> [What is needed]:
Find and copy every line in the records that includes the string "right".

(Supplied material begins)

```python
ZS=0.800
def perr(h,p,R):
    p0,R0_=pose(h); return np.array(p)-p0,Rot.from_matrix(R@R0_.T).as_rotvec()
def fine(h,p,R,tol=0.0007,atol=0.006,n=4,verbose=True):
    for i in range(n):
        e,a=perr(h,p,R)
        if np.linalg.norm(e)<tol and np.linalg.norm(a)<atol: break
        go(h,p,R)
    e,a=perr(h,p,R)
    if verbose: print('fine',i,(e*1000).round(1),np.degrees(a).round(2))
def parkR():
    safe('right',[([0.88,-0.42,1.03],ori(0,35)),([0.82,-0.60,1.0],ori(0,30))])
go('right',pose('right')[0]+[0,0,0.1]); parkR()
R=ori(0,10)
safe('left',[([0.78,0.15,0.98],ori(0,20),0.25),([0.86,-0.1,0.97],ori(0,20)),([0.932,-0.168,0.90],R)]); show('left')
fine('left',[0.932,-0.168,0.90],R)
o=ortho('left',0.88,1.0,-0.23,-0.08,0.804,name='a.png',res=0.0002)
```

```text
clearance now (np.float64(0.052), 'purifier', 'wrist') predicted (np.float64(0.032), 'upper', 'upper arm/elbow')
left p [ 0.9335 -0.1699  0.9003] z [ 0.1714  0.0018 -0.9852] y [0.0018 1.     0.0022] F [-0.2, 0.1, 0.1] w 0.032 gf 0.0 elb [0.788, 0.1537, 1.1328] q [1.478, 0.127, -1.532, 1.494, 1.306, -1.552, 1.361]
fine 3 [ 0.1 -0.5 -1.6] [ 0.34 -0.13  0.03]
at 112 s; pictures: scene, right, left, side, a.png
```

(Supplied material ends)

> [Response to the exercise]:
    safe('right',[([0.88,-0.42,1.03],ori(0,35)),([0.82,-0.60,1.0],ori(0,30))])
go('right',pose('right')[0]+[0,0,0.1]); parkR()
at 112 s; pictures: scene, right, left, side, a.png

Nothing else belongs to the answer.